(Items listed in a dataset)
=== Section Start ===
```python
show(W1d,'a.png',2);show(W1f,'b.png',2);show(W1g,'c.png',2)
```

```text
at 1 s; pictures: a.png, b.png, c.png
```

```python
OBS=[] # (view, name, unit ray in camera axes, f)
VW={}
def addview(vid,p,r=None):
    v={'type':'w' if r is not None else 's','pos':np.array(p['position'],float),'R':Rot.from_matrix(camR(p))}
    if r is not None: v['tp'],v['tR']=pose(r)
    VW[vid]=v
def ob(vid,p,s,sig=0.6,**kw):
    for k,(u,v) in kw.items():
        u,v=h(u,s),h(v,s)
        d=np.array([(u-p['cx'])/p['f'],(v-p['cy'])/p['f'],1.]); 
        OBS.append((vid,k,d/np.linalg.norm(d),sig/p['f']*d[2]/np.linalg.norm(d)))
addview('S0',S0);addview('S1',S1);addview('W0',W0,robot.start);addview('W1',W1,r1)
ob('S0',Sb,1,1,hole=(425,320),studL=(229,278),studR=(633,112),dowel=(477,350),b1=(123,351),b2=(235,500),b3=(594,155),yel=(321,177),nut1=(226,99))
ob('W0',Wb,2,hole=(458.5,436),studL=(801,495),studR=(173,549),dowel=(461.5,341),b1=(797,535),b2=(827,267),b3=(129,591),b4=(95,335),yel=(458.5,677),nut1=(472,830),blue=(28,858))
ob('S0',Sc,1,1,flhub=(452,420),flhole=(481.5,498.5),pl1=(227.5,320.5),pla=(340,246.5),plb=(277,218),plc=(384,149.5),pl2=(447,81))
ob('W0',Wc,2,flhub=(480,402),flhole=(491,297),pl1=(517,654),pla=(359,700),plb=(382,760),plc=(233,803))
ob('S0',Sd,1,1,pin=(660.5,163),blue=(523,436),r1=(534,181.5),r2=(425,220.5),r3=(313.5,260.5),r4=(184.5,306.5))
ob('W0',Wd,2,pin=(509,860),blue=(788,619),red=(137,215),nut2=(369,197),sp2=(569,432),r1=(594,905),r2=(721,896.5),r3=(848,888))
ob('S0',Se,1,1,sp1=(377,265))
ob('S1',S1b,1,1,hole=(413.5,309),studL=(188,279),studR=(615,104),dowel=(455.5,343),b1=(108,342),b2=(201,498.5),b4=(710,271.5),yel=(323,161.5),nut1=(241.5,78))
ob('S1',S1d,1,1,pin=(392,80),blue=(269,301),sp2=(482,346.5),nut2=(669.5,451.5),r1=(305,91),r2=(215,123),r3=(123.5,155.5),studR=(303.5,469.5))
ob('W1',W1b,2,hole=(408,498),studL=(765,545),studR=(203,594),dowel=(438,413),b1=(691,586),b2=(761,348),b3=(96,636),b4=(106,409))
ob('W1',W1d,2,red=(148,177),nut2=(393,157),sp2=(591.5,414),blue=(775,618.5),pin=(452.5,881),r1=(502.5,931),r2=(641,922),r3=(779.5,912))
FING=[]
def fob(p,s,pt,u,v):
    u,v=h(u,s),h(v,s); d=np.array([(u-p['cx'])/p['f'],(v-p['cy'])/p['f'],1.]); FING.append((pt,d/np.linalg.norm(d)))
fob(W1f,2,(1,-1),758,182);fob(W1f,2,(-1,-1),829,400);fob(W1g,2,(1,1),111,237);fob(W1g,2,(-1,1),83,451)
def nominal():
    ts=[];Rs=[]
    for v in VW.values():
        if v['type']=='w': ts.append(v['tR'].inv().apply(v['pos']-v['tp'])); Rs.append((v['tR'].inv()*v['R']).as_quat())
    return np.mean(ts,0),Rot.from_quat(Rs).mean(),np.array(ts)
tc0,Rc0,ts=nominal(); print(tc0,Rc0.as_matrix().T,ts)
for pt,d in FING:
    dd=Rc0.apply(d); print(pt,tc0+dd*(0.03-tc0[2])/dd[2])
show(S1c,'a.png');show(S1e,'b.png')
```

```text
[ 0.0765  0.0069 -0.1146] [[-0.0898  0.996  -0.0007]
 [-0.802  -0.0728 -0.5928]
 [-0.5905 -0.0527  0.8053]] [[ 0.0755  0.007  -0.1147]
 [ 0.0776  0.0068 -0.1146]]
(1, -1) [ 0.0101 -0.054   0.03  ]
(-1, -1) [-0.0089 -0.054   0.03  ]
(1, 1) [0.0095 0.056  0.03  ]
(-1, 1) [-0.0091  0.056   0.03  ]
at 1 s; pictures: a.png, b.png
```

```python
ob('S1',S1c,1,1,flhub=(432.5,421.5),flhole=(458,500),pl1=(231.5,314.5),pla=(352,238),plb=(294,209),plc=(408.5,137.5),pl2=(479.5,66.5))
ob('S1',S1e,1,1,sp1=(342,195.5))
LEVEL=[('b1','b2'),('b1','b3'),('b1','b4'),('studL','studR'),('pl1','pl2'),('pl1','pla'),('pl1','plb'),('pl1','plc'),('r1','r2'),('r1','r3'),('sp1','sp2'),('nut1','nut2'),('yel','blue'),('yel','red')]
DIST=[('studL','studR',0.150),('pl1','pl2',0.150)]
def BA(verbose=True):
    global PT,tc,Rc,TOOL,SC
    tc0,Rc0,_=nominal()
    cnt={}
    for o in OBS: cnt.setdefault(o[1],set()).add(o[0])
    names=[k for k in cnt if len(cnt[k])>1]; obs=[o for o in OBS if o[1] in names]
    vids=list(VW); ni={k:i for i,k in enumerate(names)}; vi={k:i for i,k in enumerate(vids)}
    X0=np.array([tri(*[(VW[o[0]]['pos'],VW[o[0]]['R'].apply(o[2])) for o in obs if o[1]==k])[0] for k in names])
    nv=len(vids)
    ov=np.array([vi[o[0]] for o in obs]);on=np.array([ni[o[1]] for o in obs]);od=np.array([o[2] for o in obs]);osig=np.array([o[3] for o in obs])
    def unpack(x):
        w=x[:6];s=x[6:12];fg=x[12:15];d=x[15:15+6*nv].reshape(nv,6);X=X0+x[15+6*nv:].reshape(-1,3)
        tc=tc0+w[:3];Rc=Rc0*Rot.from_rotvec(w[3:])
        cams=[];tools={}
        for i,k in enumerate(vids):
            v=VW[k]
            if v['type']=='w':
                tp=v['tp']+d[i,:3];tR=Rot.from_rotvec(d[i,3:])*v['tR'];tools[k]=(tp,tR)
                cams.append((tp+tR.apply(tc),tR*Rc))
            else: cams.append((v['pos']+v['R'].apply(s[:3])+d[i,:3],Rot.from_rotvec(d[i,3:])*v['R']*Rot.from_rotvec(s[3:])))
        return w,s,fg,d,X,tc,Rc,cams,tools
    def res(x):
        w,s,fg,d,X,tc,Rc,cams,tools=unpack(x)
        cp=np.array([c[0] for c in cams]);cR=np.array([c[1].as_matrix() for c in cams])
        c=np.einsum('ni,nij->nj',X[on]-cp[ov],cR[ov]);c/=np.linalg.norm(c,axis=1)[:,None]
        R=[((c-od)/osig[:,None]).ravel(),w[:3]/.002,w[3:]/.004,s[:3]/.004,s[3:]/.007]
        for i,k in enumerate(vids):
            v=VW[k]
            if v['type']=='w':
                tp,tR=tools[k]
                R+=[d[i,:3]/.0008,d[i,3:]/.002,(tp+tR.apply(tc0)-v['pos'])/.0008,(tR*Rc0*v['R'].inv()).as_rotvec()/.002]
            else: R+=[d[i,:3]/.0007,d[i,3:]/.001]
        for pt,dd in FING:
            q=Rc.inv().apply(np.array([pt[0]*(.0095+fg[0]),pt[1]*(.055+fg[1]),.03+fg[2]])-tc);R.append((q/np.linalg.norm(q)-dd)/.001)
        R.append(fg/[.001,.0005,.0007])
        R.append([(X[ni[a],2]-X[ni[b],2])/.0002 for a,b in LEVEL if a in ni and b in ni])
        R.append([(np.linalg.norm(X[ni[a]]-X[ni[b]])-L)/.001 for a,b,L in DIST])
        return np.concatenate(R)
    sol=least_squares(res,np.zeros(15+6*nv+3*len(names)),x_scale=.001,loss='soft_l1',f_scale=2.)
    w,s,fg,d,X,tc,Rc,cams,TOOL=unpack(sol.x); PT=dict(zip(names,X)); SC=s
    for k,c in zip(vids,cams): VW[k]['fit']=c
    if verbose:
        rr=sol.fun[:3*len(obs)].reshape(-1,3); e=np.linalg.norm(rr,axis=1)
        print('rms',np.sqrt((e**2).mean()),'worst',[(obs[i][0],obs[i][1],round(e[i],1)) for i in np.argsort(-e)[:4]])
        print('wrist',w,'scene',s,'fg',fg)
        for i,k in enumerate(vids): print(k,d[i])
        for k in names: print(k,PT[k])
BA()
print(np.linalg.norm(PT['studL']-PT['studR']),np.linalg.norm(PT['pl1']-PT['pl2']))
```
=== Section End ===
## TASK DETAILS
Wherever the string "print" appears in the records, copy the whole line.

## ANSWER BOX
tc0,Rc0,ts=nominal(); print(tc0,Rc0.as_matrix().T,ts)
    dd=Rc0.apply(d); print(pt,tc0+dd*(0.03-tc0[2])/dd[2])
        print('rms',np.sqrt((e**2).mean()),'worst',[(obs[i][0],obs[i][1],round(e[i],1)) for i in np.argsort(-e)[:4]])
        print('wrist',w,'scene',s,'fg',fg)
        for i,k in enumerate(vids): print(k,d[i])
        for k in names: print(k,PT[k])
print(np.linalg.norm(PT['studL']-PT['studR']),np.linalg.norm(PT['pl1']-PT['pl2']))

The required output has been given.